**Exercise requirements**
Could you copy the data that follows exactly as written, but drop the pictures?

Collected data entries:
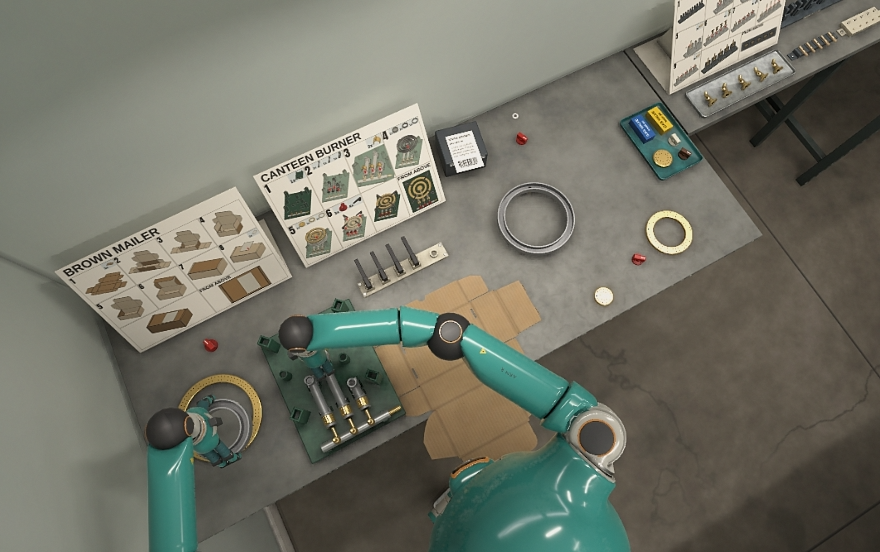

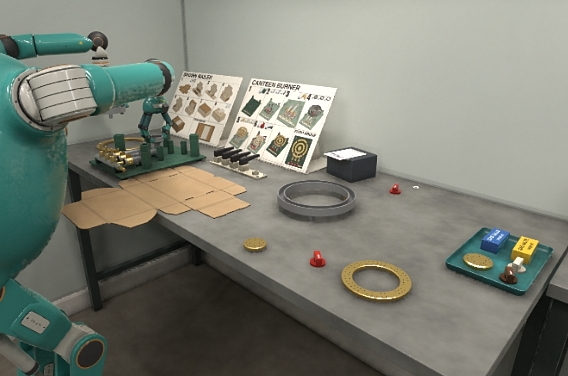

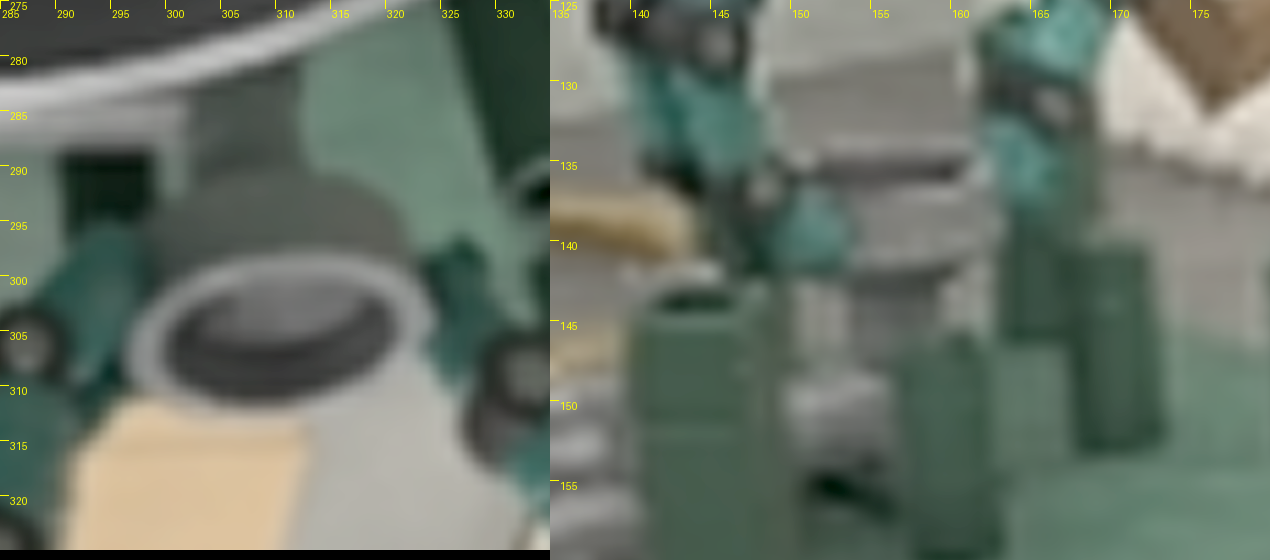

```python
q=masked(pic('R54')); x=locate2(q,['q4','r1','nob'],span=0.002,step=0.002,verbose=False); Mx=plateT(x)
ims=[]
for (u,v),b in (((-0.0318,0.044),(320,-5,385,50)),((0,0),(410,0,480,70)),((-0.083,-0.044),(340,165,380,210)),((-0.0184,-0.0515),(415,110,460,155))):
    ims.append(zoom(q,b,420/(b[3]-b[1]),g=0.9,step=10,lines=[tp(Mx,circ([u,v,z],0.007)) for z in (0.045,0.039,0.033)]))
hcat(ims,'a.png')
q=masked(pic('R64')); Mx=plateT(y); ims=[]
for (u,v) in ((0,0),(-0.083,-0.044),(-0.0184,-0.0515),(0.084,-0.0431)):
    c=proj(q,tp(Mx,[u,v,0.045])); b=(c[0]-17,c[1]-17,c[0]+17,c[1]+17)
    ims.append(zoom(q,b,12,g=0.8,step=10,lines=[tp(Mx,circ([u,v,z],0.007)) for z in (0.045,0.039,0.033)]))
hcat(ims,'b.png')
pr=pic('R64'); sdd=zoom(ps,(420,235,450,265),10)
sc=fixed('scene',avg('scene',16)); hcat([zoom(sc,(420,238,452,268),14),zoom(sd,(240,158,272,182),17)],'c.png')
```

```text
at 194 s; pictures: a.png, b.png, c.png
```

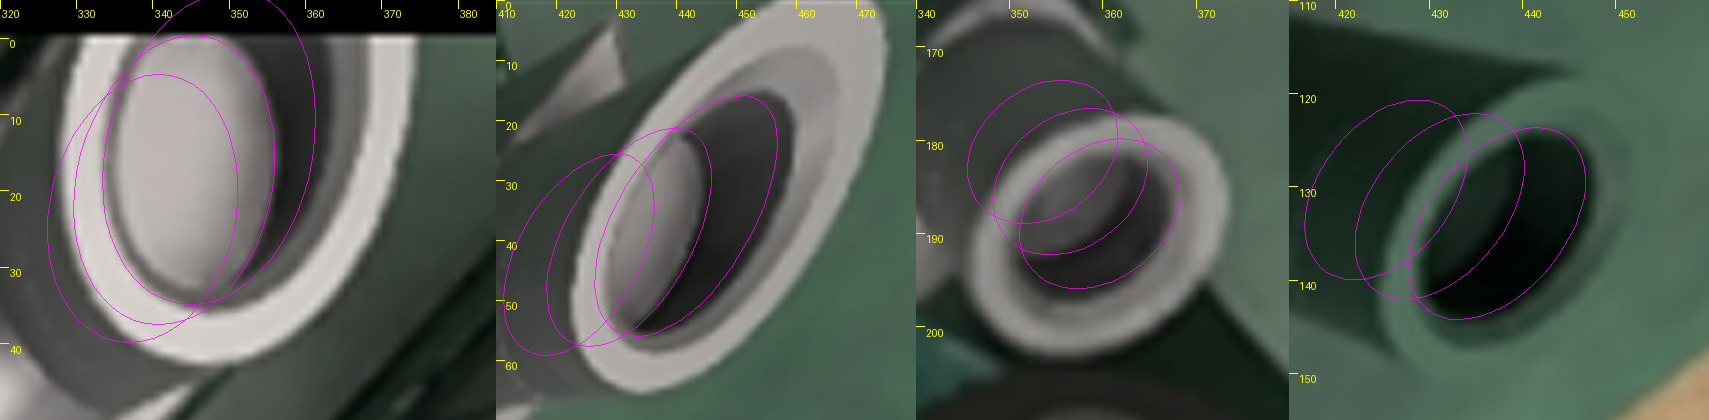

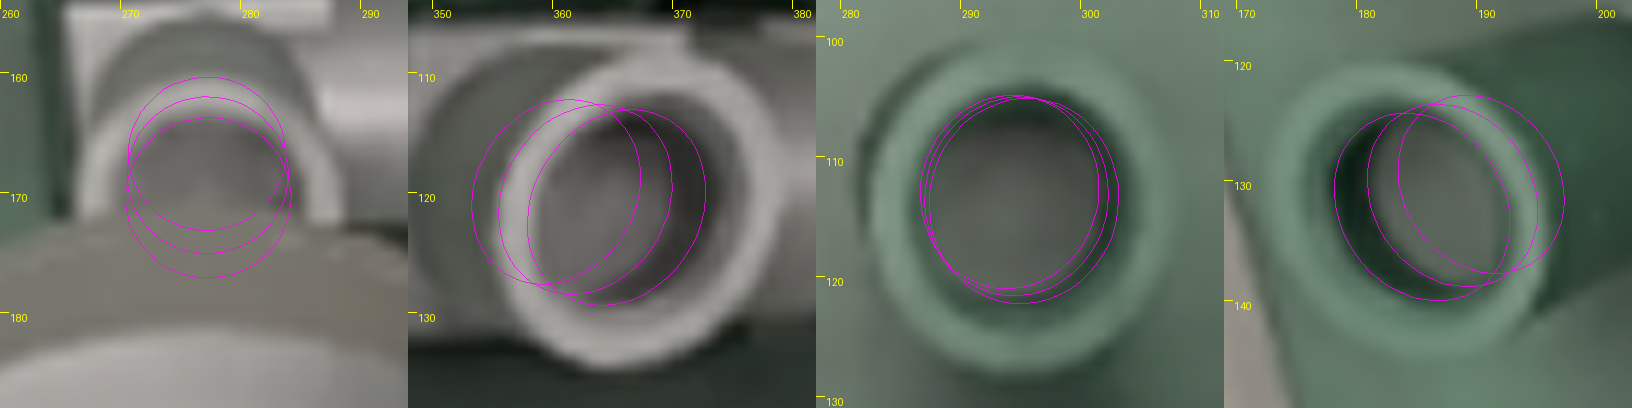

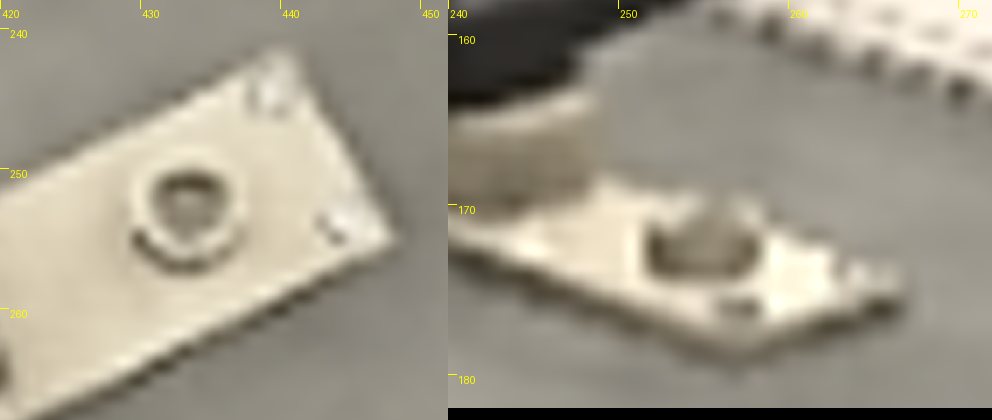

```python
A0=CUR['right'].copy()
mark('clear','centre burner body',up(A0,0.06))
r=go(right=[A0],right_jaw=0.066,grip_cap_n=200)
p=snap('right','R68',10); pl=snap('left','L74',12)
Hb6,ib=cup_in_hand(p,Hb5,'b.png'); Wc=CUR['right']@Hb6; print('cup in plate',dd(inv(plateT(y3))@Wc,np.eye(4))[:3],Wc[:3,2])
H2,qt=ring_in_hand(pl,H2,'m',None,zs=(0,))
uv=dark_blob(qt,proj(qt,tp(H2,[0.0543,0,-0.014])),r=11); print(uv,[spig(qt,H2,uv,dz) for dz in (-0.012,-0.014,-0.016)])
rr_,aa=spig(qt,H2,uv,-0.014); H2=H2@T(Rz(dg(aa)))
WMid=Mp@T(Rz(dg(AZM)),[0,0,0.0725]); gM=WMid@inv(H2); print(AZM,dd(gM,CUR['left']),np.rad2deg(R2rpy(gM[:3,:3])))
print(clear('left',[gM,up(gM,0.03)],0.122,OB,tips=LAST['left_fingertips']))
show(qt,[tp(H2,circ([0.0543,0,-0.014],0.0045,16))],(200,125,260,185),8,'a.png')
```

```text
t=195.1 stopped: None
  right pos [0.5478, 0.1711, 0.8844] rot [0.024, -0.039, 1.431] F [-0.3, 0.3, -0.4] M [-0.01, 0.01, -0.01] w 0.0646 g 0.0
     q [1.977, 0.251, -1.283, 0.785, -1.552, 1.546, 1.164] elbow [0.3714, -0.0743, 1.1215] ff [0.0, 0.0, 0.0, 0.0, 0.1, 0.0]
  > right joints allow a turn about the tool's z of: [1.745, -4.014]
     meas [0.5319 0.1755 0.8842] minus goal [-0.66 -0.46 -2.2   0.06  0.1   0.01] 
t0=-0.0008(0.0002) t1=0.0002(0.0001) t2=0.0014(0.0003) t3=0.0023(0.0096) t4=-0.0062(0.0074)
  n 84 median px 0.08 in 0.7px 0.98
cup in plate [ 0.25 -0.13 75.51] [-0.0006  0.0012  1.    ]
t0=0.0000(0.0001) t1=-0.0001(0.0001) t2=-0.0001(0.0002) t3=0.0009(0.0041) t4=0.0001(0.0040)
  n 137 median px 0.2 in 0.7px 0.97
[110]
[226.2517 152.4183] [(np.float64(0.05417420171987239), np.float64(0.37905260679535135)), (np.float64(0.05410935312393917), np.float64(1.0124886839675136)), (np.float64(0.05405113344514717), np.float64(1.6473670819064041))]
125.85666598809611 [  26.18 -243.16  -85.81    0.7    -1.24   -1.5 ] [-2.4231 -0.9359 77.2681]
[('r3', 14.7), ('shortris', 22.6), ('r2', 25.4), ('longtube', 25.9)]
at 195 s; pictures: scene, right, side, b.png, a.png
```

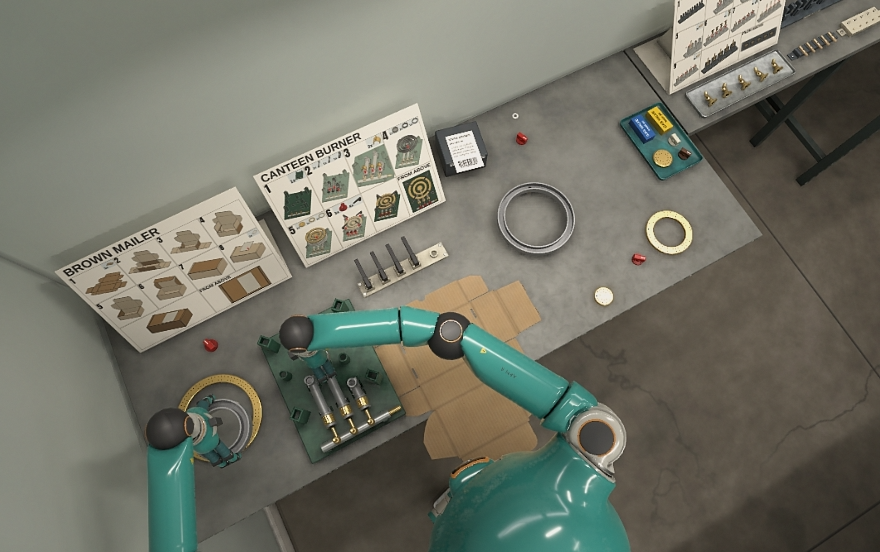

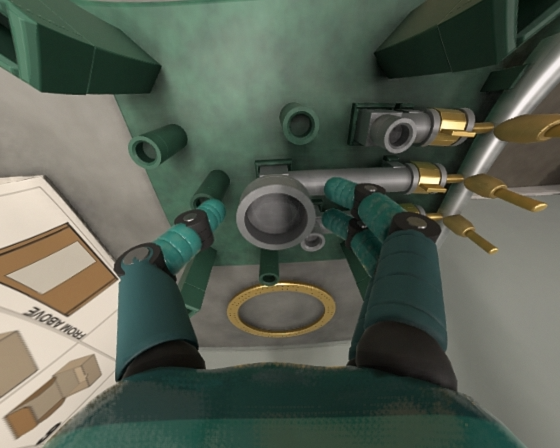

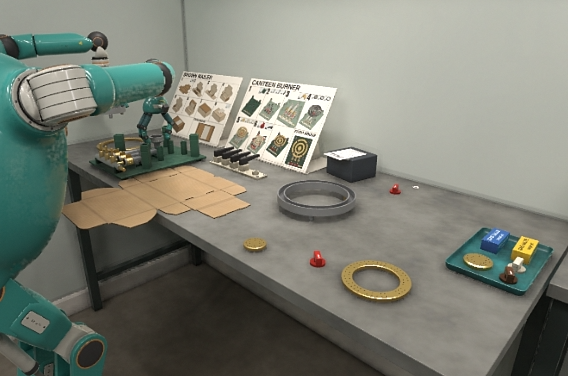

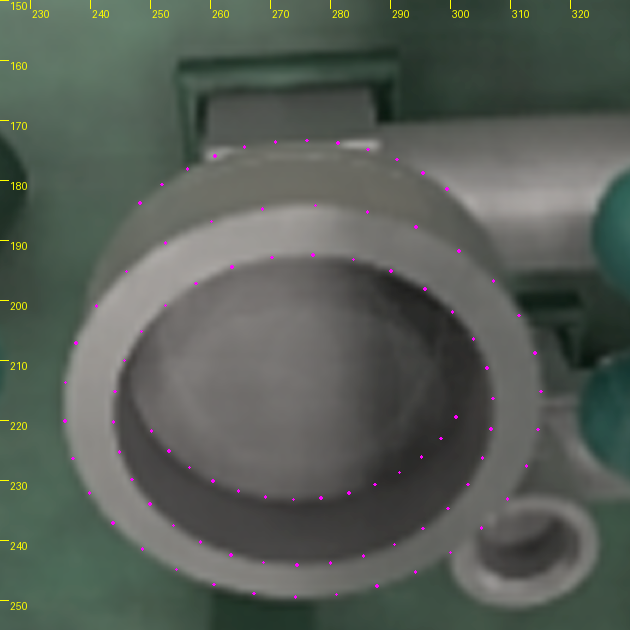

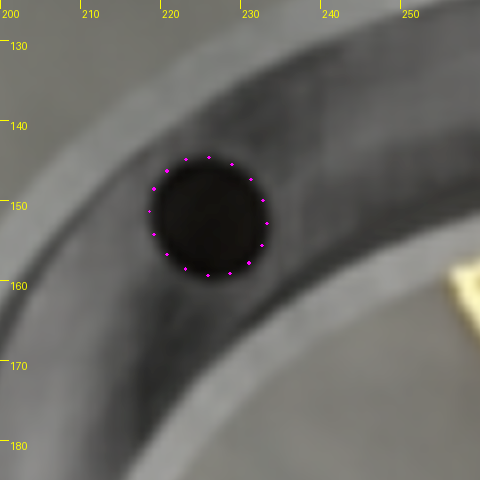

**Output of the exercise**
```python
q=masked(pic('R54')); x=locate2(q,['q4','r1','nob'],span=0.002,step=0.002,verbose=False); Mx=plateT(x)
ims=[]
for (u,v),b in (((-0.0318,0.044),(320,-5,385,50)),((0,0),(410,0,480,70)),((-0.083,-0.044),(340,165,380,210)),((-0.0184,-0.0515),(415,110,460,155))):
    ims.append(zoom(q,b,420/(b[3]-b[1]),g=0.9,step=10,lines=[tp(Mx,circ([u,v,z],0.007)) for z in (0.045,0.039,0.033)]))
hcat(ims,'a.png')
q=masked(pic('R64')); Mx=plateT(y); ims=[]
for (u,v) in ((0,0),(-0.083,-0.044),(-0.0184,-0.0515),(0.084,-0.0431)):
    c=proj(q,tp(Mx,[u,v,0.045])); b=(c[0]-17,c[1]-17,c[0]+17,c[1]+17)
    ims.append(zoom(q,b,12,g=0.8,step=10,lines=[tp(Mx,circ([u,v,z],0.007)) for z in (0.045,0.039,0.033)]))
hcat(ims,'b.png')
pr=pic('R64'); sdd=zoom(ps,(420,235,450,265),10)
sc=fixed('scene',avg('scene',16)); hcat([zoom(sc,(420,238,452,268),14),zoom(sd,(240,158,272,182),17)],'c.png')
```

```text
at 194 s; pictures: a.png, b.png, c.png
```




```python
A0=CUR['right'].copy()
mark('clear','centre burner body',up(A0,0.06))
r=go(right=[A0],right_jaw=0.066,grip_cap_n=200)
p=snap('right','R68',10); pl=snap('left','L74',12)
Hb6,ib=cup_in_hand(p,Hb5,'b.png'); Wc=CUR['right']@Hb6; print('cup in plate',dd(inv(plateT(y3))@Wc,np.eye(4))[:3],Wc[:3,2])
H2,qt=ring_in_hand(pl,H2,'m',None,zs=(0,))
uv=dark_blob(qt,proj(qt,tp(H2,[0.0543,0,-0.014])),r=11); print(uv,[spig(qt,H2,uv,dz) for dz in (-0.012,-0.014,-0.016)])
rr_,aa=spig(qt,H2,uv,-0.014); H2=H2@T(Rz(dg(aa)))
WMid=Mp@T(Rz(dg(AZM)),[0,0,0.0725]); gM=WMid@inv(H2); print(AZM,dd(gM,CUR['left']),np.rad2deg(R2rpy(gM[:3,:3])))
print(clear('left',[gM,up(gM,0.03)],0.122,OB,tips=LAST['left_fingertips']))
show(qt,[tp(H2,circ([0.0543,0,-0.014],0.0045,16))],(200,125,260,185),8,'a.png')
```

```text
t=195.1 stopped: None
  right pos [0.5478, 0.1711, 0.8844] rot [0.024, -0.039, 1.431] F [-0.3, 0.3, -0.4] M [-0.01, 0.01, -0.01] w 0.0646 g 0.0
     q [1.977, 0.251, -1.283, 0.785, -1.552, 1.546, 1.164] elbow [0.3714, -0.0743, 1.1215] ff [0.0, 0.0, 0.0, 0.0, 0.1, 0.0]
  > right joints allow a turn about the tool's z of: [1.745, -4.014]
     meas [0.5319 0.1755 0.8842] minus goal [-0.66 -0.46 -2.2   0.06  0.1   0.01] 
t0=-0.0008(0.0002) t1=0.0002(0.0001) t2=0.0014(0.0003) t3=0.0023(0.0096) t4=-0.0062(0.0074)
  n 84 median px 0.08 in 0.7px 0.98
cup in plate [ 0.25 -0.13 75.51] [-0.0006  0.0012  1.    ]
t0=0.0000(0.0001) t1=-0.0001(0.0001) t2=-0.0001(0.0002) t3=0.0009(0.0041) t4=0.0001(0.0040)
  n 137 median px 0.2 in 0.7px 0.97
[110]
[226.2517 152.4183] [(np.float64(0.05417420171987239), np.float64(0.37905260679535135)), (np.float64(0.05410935312393917), np.float64(1.0124886839675136)), (np.float64(0.05405113344514717), np.float64(1.6473670819064041))]
125.85666598809611 [  26.18 -243.16  -85.81    0.7    -1.24   -1.5 ] [-2.4231 -0.9359 77.2681]
[('r3', 14.7), ('shortris', 22.6), ('r2', 25.4), ('longtube', 25.9)]
at 195 s; pictures: scene, right, side, b.png, a.png
```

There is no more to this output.